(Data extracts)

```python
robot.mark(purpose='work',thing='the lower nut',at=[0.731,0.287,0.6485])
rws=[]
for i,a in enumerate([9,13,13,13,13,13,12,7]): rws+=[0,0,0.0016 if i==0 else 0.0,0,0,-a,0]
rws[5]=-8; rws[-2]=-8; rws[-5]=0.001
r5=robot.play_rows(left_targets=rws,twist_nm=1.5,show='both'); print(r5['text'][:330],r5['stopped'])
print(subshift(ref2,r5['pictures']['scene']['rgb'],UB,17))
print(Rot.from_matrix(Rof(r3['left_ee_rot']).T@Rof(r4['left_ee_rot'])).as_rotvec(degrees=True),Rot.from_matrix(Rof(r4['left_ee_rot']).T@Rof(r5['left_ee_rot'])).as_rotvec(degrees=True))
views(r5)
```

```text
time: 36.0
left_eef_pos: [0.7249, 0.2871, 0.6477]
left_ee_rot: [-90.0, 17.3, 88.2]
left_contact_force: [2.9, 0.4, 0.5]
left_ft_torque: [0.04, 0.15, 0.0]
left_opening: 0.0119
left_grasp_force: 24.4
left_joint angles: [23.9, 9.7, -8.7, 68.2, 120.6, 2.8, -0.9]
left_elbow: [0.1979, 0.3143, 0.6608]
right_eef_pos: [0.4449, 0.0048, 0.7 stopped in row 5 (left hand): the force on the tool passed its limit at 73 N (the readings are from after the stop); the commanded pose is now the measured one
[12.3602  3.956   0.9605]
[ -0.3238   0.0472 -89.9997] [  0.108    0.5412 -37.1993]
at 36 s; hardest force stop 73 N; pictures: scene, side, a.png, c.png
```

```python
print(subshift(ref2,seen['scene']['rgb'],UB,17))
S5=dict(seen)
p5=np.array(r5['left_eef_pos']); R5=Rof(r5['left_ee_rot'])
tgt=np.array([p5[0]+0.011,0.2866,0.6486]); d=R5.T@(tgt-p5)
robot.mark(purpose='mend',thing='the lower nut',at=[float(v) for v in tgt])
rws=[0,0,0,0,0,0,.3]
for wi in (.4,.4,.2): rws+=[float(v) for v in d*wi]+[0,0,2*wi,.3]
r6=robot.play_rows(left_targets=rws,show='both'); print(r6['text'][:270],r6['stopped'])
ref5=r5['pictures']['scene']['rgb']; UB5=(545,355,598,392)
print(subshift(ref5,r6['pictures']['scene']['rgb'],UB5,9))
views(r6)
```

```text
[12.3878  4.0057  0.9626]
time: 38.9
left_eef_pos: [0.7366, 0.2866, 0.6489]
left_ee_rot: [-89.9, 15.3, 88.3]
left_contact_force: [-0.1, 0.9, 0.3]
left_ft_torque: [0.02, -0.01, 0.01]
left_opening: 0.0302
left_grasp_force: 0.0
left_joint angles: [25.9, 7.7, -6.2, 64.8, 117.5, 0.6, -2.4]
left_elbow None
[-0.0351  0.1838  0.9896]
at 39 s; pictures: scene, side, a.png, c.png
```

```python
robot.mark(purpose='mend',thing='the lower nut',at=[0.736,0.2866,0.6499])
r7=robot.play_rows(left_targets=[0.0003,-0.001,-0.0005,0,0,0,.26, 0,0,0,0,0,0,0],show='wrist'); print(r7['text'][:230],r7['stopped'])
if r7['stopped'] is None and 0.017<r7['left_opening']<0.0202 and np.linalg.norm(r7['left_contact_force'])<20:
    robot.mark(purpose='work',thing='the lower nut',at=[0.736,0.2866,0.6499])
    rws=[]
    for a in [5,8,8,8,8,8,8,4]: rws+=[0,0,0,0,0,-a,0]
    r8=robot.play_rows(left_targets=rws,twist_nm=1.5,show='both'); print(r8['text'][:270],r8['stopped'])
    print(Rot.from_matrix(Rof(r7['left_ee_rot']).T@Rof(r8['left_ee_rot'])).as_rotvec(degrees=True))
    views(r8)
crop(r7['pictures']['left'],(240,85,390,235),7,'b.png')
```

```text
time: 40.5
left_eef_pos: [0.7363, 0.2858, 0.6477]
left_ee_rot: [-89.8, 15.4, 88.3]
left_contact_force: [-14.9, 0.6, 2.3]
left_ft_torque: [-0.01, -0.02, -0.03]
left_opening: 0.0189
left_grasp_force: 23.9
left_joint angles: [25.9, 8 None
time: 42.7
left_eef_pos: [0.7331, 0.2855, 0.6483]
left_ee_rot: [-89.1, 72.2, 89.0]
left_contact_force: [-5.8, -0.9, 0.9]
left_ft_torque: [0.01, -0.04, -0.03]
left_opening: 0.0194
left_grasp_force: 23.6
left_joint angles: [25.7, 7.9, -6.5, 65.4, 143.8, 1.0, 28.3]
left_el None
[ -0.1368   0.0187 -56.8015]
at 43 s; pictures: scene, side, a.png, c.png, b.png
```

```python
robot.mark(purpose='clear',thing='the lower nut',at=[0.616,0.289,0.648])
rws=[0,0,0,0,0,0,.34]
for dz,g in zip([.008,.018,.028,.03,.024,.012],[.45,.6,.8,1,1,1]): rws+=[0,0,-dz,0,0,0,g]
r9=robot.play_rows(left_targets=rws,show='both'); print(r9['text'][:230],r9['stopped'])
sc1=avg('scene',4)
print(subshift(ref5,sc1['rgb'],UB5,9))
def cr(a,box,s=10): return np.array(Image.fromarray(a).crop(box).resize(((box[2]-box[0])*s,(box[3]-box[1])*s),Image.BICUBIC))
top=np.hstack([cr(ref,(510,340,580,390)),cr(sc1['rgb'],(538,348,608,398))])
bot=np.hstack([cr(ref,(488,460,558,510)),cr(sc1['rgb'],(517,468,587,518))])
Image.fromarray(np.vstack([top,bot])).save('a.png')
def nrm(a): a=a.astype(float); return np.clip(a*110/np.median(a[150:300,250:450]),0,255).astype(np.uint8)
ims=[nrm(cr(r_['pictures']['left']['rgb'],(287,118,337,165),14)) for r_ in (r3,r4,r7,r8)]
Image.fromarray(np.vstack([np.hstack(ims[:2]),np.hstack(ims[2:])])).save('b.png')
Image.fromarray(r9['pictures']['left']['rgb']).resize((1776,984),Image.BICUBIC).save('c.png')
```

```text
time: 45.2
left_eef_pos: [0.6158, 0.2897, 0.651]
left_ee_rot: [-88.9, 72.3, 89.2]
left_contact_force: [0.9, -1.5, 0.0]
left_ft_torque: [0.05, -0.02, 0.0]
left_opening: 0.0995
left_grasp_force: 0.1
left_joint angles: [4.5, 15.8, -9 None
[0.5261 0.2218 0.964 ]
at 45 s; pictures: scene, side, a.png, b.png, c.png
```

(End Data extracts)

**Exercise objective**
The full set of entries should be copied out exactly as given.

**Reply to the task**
```python
robot.mark(purpose='work',thing='the lower nut',at=[0.731,0.287,0.6485])
rws=[]
for i,a in enumerate([9,13,13,13,13,13,12,7]): rws+=[0,0,0.0016 if i==0 else 0.0,0,0,-a,0]
rws[5]=-8; rws[-2]=-8; rws[-5]=0.001
r5=robot.play_rows(left_targets=rws,twist_nm=1.5,show='both'); print(r5['text'][:330],r5['stopped'])
print(subshift(ref2,r5['pictures']['scene']['rgb'],UB,17))
print(Rot.from_matrix(Rof(r3['left_ee_rot']).T@Rof(r4['left_ee_rot'])).as_rotvec(degrees=True),Rot.from_matrix(Rof(r4['left_ee_rot']).T@Rof(r5['left_ee_rot'])).as_rotvec(degrees=True))
views(r5)
```

```text
time: 36.0
left_eef_pos: [0.7249, 0.2871, 0.6477]
left_ee_rot: [-90.0, 17.3, 88.2]
left_contact_force: [2.9, 0.4, 0.5]
left_ft_torque: [0.04, 0.15, 0.0]
left_opening: 0.0119
left_grasp_force: 24.4
left_joint angles: [23.9, 9.7, -8.7, 68.2, 120.6, 2.8, -0.9]
left_elbow: [0.1979, 0.3143, 0.6608]
right_eef_pos: [0.4449, 0.0048, 0.7 stopped in row 5 (left hand): the force on the tool passed its limit at 73 N (the readings are from after the stop); the commanded pose is now the measured one
[12.3602  3.956   0.9605]
[ -0.3238   0.0472 -89.9997] [  0.108    0.5412 -37.1993]
at 36 s; hardest force stop 73 N; pictures: scene, side, a.png, c.png
```

```python
print(subshift(ref2,seen['scene']['rgb'],UB,17))
S5=dict(seen)
p5=np.array(r5['left_eef_pos']); R5=Rof(r5['left_ee_rot'])
tgt=np.array([p5[0]+0.011,0.2866,0.6486]); d=R5.T@(tgt-p5)
robot.mark(purpose='mend',thing='the lower nut',at=[float(v) for v in tgt])
rws=[0,0,0,0,0,0,.3]
for wi in (.4,.4,.2): rws+=[float(v) for v in d*wi]+[0,0,2*wi,.3]
r6=robot.play_rows(left_targets=rws,show='both'); print(r6['text'][:270],r6['stopped'])
ref5=r5['pictures']['scene']['rgb']; UB5=(545,355,598,392)
print(subshift(ref5,r6['pictures']['scene']['rgb'],UB5,9))
views(r6)
```

```text
[12.3878  4.0057  0.9626]
time: 38.9
left_eef_pos: [0.7366, 0.2866, 0.6489]
left_ee_rot: [-89.9, 15.3, 88.3]
left_contact_force: [-0.1, 0.9, 0.3]
left_ft_torque: [0.02, -0.01, 0.01]
left_opening: 0.0302
left_grasp_force: 0.0
left_joint angles: [25.9, 7.7, -6.2, 64.8, 117.5, 0.6, -2.4]
left_elbow None
[-0.0351  0.1838  0.9896]
at 39 s; pictures: scene, side, a.png, c.png
```

```python
robot.mark(purpose='mend',thing='the lower nut',at=[0.736,0.2866,0.6499])
r7=robot.play_rows(left_targets=[0.0003,-0.001,-0.0005,0,0,0,.26, 0,0,0,0,0,0,0],show='wrist'); print(r7['text'][:230],r7['stopped'])
if r7['stopped'] is None and 0.017<r7['left_opening']<0.0202 and np.linalg.norm(r7['left_contact_force'])<20:
    robot.mark(purpose='work',thing='the lower nut',at=[0.736,0.2866,0.6499])
    rws=[]
    for a in [5,8,8,8,8,8,8,4]: rws+=[0,0,0,0,0,-a,0]
    r8=robot.play_rows(left_targets=rws,twist_nm=1.5,show='both'); print(r8['text'][:270],r8['stopped'])
    print(Rot.from_matrix(Rof(r7['left_ee_rot']).T@Rof(r8['left_ee_rot'])).as_rotvec(degrees=True))
    views(r8)
crop(r7['pictures']['left'],(240,85,390,235),7,'b.png')
```

```text
time: 40.5
left_eef_pos: [0.7363, 0.2858, 0.6477]
left_ee_rot: [-89.8, 15.4, 88.3]
left_contact_force: [-14.9, 0.6, 2.3]
left_ft_torque: [-0.01, -0.02, -0.03]
left_opening: 0.0189
left_grasp_force: 23.9
left_joint angles: [25.9, 8 None
time: 42.7
left_eef_pos: [0.7331, 0.2855, 0.6483]
left_ee_rot: [-89.1, 72.2, 89.0]
left_contact_force: [-5.8, -0.9, 0.9]
left_ft_torque: [0.01, -0.04, -0.03]
left_opening: 0.0194
left_grasp_force: 23.6
left_joint angles: [25.7, 7.9, -6.5, 65.4, 143.8, 1.0, 28.3]
left_el None
[ -0.1368   0.0187 -56.8015]
at 43 s; pictures: scene, side, a.png, c.png, b.png
```

```python
robot.mark(purpose='clear',thing='the lower nut',at=[0.616,0.289,0.648])
rws=[0,0,0,0,0,0,.34]
for dz,g in zip([.008,.018,.028,.03,.024,.012],[.45,.6,.8,1,1,1]): rws+=[0,0,-dz,0,0,0,g]
r9=robot.play_rows(left_targets=rws,show='both'); print(r9['text'][:230],r9['stopped'])
sc1=avg('scene',4)
print(subshift(ref5,sc1['rgb'],UB5,9))
def cr(a,box,s=10): return np.array(Image.fromarray(a).crop(box).resize(((box[2]-box[0])*s,(box[3]-box[1])*s),Image.BICUBIC))
top=np.hstack([cr(ref,(510,340,580,390)),cr(sc1['rgb'],(538,348,608,398))])
bot=np.hstack([cr(ref,(488,460,558,510)),cr(sc1['rgb'],(517,468,587,518))])
Image.fromarray(np.vstack([top,bot])).save('a.png')
def nrm(a): a=a.astype(float); return np.clip(a*110/np.median(a[150:300,250:450]),0,255).astype(np.uint8)
ims=[nrm(cr(r_['pictures']['left']['rgb'],(287,118,337,165),14)) for r_ in (r3,r4,r7,r8)]
Image.fromarray(np.vstack([np.hstack(ims[:2]),np.hstack(ims[2:])])).save('b.png')
Image.fromarray(r9['pictures']['left']['rgb']).resize((1776,984),Image.BICUBIC).save('c.png')
```

```text
time: 45.2
left_eef_pos: [0.6158, 0.2897, 0.651]
left_ee_rot: [-88.9, 72.3, 89.2]
left_contact_force: [0.9, -1.5, 0.0]
left_ft_torque: [0.05, -0.02, 0.0]
left_opening: 0.0995
left_grasp_force: 0.1
left_joint angles: [4.5, 15.8, -9 None
[0.5261 0.2218 0.964 ]
at 45 s; pictures: scene, side, a.png, b.png, c.png
```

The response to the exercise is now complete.